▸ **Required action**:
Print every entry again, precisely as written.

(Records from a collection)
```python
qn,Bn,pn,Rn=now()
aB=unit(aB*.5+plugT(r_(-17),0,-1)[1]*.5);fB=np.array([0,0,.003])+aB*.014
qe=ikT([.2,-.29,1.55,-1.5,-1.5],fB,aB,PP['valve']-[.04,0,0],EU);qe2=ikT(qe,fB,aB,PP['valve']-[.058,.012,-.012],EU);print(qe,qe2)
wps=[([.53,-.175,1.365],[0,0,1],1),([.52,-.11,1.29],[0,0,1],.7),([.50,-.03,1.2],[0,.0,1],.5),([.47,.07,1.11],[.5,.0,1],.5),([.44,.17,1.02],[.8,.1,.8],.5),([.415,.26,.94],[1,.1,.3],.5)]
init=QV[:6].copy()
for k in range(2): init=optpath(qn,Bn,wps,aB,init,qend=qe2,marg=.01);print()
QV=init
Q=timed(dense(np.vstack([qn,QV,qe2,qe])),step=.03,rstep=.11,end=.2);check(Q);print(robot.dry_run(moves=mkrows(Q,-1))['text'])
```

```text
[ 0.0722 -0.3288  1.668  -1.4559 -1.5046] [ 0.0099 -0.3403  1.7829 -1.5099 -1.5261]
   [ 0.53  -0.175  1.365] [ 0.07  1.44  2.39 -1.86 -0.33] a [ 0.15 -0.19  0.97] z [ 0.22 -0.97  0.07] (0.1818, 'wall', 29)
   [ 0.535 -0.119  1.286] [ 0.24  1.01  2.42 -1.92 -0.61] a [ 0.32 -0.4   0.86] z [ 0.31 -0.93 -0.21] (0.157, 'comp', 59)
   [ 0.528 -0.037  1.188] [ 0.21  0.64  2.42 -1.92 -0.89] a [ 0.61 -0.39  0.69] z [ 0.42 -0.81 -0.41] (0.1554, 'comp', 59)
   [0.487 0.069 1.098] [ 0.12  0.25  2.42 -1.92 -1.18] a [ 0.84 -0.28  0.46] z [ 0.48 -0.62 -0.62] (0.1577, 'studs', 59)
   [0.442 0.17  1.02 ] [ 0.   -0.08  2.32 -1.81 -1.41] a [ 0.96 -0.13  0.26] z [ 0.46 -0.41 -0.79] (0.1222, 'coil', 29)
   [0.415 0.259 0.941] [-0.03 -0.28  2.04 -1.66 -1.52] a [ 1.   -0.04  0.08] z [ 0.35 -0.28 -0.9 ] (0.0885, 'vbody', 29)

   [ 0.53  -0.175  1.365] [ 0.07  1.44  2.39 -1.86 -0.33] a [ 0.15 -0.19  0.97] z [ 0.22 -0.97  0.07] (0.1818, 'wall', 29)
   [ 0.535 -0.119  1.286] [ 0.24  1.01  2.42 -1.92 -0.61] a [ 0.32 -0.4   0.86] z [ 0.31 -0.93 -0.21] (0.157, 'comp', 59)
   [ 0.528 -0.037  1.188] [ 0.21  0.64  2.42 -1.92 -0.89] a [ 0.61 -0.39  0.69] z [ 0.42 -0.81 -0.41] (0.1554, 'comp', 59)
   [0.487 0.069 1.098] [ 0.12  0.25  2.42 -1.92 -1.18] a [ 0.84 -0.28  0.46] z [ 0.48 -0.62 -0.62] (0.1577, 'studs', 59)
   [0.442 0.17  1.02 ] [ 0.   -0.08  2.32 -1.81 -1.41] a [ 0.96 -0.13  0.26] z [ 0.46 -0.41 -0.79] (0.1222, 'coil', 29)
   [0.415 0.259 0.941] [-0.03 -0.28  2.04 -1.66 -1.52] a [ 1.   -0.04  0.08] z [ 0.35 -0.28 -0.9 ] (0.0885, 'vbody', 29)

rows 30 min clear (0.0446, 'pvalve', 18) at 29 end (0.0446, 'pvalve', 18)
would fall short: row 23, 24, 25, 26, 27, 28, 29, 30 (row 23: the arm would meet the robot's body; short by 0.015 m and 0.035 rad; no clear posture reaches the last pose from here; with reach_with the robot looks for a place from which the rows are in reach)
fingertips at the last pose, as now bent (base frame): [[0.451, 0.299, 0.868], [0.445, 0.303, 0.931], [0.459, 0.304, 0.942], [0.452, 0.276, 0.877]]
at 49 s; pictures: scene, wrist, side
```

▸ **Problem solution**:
```python
qn,Bn,pn,Rn=now()
aB=unit(aB*.5+plugT(r_(-17),0,-1)[1]*.5);fB=np.array([0,0,.003])+aB*.014
qe=ikT([.2,-.29,1.55,-1.5,-1.5],fB,aB,PP['valve']-[.04,0,0],EU);qe2=ikT(qe,fB,aB,PP['valve']-[.058,.012,-.012],EU);print(qe,qe2)
wps=[([.53,-.175,1.365],[0,0,1],1),([.52,-.11,1.29],[0,0,1],.7),([.50,-.03,1.2],[0,.0,1],.5),([.47,.07,1.11],[.5,.0,1],.5),([.44,.17,1.02],[.8,.1,.8],.5),([.415,.26,.94],[1,.1,.3],.5)]
init=QV[:6].copy()
for k in range(2): init=optpath(qn,Bn,wps,aB,init,qend=qe2,marg=.01);print()
QV=init
Q=timed(dense(np.vstack([qn,QV,qe2,qe])),step=.03,rstep=.11,end=.2);check(Q);print(robot.dry_run(moves=mkrows(Q,-1))['text'])
```

```text
[ 0.0722 -0.3288  1.668  -1.4559 -1.5046] [ 0.0099 -0.3403  1.7829 -1.5099 -1.5261]
   [ 0.53  -0.175  1.365] [ 0.07  1.44  2.39 -1.86 -0.33] a [ 0.15 -0.19  0.97] z [ 0.22 -0.97  0.07] (0.1818, 'wall', 29)
   [ 0.535 -0.119  1.286] [ 0.24  1.01  2.42 -1.92 -0.61] a [ 0.32 -0.4   0.86] z [ 0.31 -0.93 -0.21] (0.157, 'comp', 59)
   [ 0.528 -0.037  1.188] [ 0.21  0.64  2.42 -1.92 -0.89] a [ 0.61 -0.39  0.69] z [ 0.42 -0.81 -0.41] (0.1554, 'comp', 59)
   [0.487 0.069 1.098] [ 0.12  0.25  2.42 -1.92 -1.18] a [ 0.84 -0.28  0.46] z [ 0.48 -0.62 -0.62] (0.1577, 'studs', 59)
   [0.442 0.17  1.02 ] [ 0.   -0.08  2.32 -1.81 -1.41] a [ 0.96 -0.13  0.26] z [ 0.46 -0.41 -0.79] (0.1222, 'coil', 29)
   [0.415 0.259 0.941] [-0.03 -0.28  2.04 -1.66 -1.52] a [ 1.   -0.04  0.08] z [ 0.35 -0.28 -0.9 ] (0.0885, 'vbody', 29)

   [ 0.53  -0.175  1.365] [ 0.07  1.44  2.39 -1.86 -0.33] a [ 0.15 -0.19  0.97] z [ 0.22 -0.97  0.07] (0.1818, 'wall', 29)
   [ 0.535 -0.119  1.286] [ 0.24  1.01  2.42 -1.92 -0.61] a [ 0.32 -0.4   0.86] z [ 0.31 -0.93 -0.21] (0.157, 'comp', 59)
   [ 0.528 -0.037  1.188] [ 0.21  0.64  2.42 -1.92 -0.89] a [ 0.61 -0.39  0.69] z [ 0.42 -0.81 -0.41] (0.1554, 'comp', 59)
   [0.487 0.069 1.098] [ 0.12  0.25  2.42 -1.92 -1.18] a [ 0.84 -0.28  0.46] z [ 0.48 -0.62 -0.62] (0.1577, 'studs', 59)
   [0.442 0.17  1.02 ] [ 0.   -0.08  2.32 -1.81 -1.41] a [ 0.96 -0.13  0.26] z [ 0.46 -0.41 -0.79] (0.1222, 'coil', 29)
   [0.415 0.259 0.941] [-0.03 -0.28  2.04 -1.66 -1.52] a [ 1.   -0.04  0.08] z [ 0.35 -0.28 -0.9 ] (0.0885, 'vbody', 29)

rows 30 min clear (0.0446, 'pvalve', 18) at 29 end (0.0446, 'pvalve', 18)
would fall short: row 23, 24, 25, 26, 27, 28, 29, 30 (row 23: the arm would meet the robot's body; short by 0.015 m and 0.035 rad; no clear posture reaches the last pose from here; with reach_with the robot looks for a place from which the rows are in reach)
fingertips at the last pose, as now bent (base frame): [[0.451, 0.299, 0.868], [0.445, 0.303, 0.931], [0.459, 0.304, 0.942], [0.452, 0.276, 0.877]]
at 49 s; pictures: scene, wrist, side
```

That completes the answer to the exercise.